North Dakota State University Press
- Parent company: North Dakota State University
- Predecessor: North Dakota Institute for Regional Studies Press
- Founded: 1950
- Country of origin: United States
- Headquarters location: Fargo, North Dakota
- Publication types: Books
- Official website: ndsupress.org

= North Dakota State University Press =

Historical publishing institute

The North Dakota State University Press (also known as NDSU Press) is a historical publishing institute located at North Dakota State University. The NDSU Press is for publishing literary works with a “regional focus,” which includes the regions of “the Red River Valley, the state of North Dakota, the plains of North America (comprising both the Great Plains of the United States and the prairies of Canada), and comparable regions of other continents.”
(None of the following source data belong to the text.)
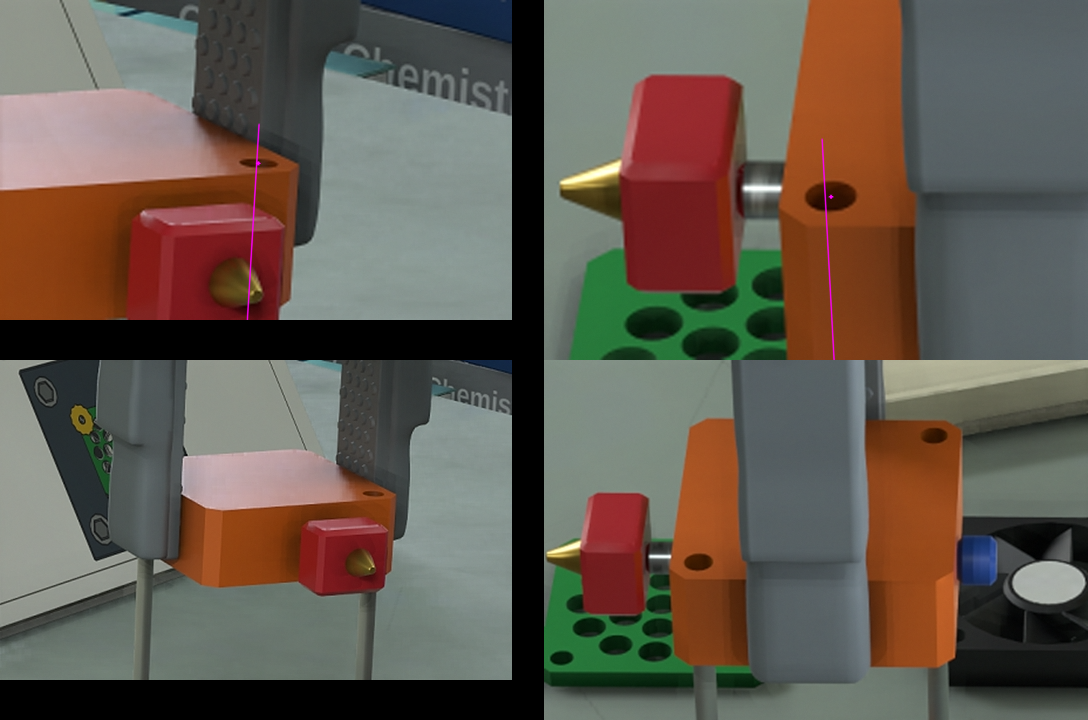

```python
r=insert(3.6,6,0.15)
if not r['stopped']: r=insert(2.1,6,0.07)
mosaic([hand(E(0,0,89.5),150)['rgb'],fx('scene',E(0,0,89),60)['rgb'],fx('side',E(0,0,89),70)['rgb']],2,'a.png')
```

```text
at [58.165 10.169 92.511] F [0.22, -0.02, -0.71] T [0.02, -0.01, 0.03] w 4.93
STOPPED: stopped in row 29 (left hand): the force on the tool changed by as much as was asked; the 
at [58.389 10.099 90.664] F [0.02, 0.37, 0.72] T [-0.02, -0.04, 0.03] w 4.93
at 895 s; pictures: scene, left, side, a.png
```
This institute was originally established in 1950 as the North Dakota Institute for Regional Studies (NDIRS). The established purpose of the NDIRS, at the time, was to form a regional research center and to “stimulate” research focused on the region. To support this purpose, NDIRS formed archives that still serve as a repository for regional historical documents and regional-based scholarly works. The institute also developed a program for publishing those works that fell within the institute's regional purposes.

The publishing program has evolved over the years and was established as the North Dakota State University Press in January 2016. The press continues “to operate under the umbrella of the North Dakota Institute for Regional Studies, located at North Dakota State University.”

The press is a member of the Community of Literary Magazines and Presses (CLMP).